Ernest Hemingway was born in 1899. His father was a doctor and he was the second of six children. Their home was at Oak Park, a Chicago suburb.

In 1917, Hemingway joined the Kansas City Star as a cub reporter. The following year, he volunteered as an ambulance driver on the Italian front, where he was badly wounded but decorated for his services. He returned to America in 1919, and married in 1921. In 1922, he reported on the Greco-Turkish war before resigning from journalism to devote himself to fiction. He settled in Paris where he renewed his earlier friendships with such fellow-American expatriates as Ezra Pound and Gertrude Stein.
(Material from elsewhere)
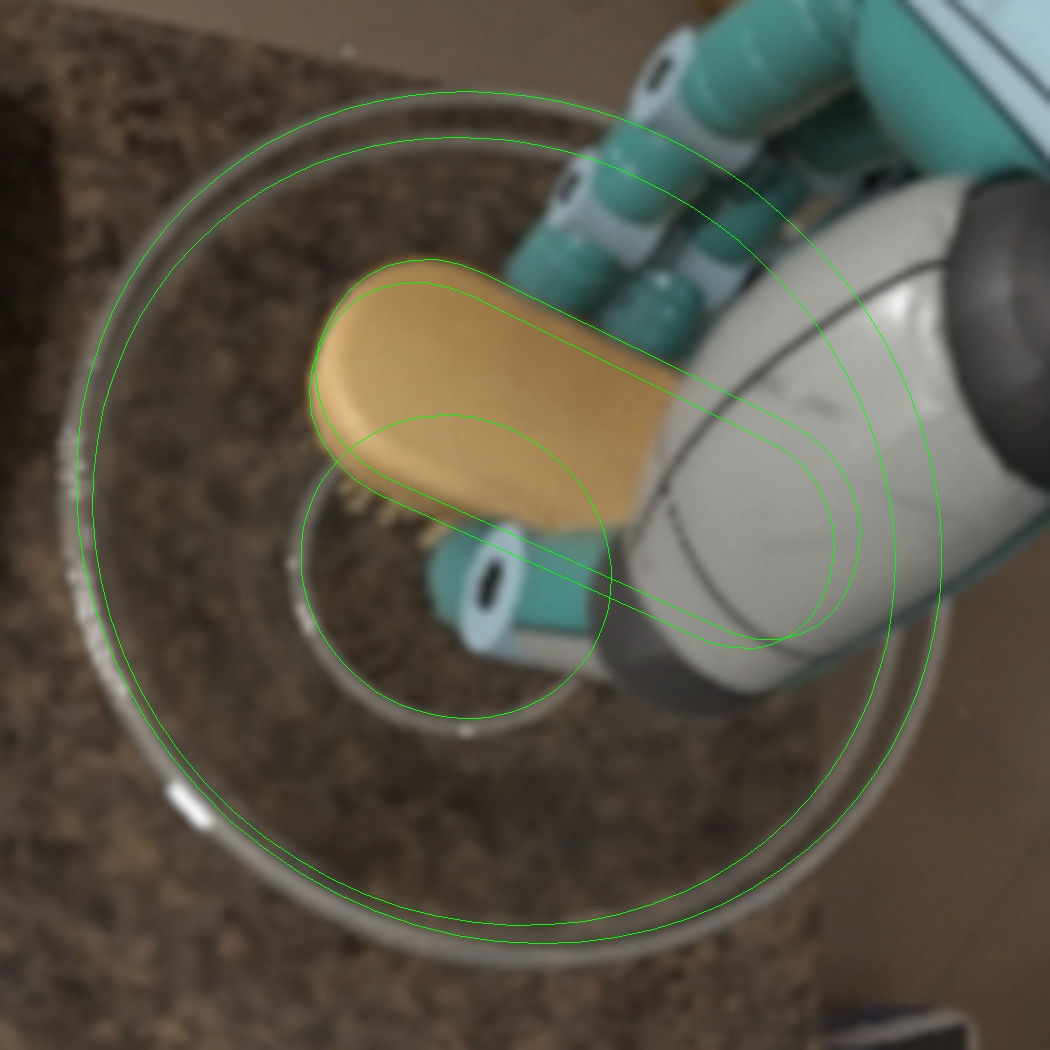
Their encouragement and criticism were to play a valuable part in the formation of his style.

Hemingway's first two published works were Three Stories and Ten Poems and In Our Time but it was the satirical novel, The Torrents of Spring, that established his name more widely. His international reputation was firmly secured by his next three books; Fiesta, Men Without Women and A Farewell to Arms.

He was passionately involved with bullfighting, big-game hunting and deep-sea fishing and his writing reflected this. He visited Spain during the Civil War and described his experiences in the bestseller, For Whom the Bell Tolls.

His direct and deceptively simple style of writing spawned generations of imitators but no equals. Recognition of his position in contemporary literature came in 1954 when he was awarded the Nobel Prize for Literature, following the publication of The Old Man and the Sea. He died in 1961.

From the Back Cover

Powerful, intense, visually magnificent, Fiesta is the novel which established Ernest Hermingway as a writer of genius.

Paris in the twenties: Pernod, parties and expatriate Americans, loose-living on money from home. Jake is wildly in love with Brett Ashley, aristocratic and irresistably beautiful, but with an abandoned, sensuous nature that she cannot change.

When the couple drift to Spain to the dazzle of the fiesta and the heady atmospher of the bullfight, their affair is strained by new passions, new jealousies, and Jake must finally learn that he will never possess the woman he loves.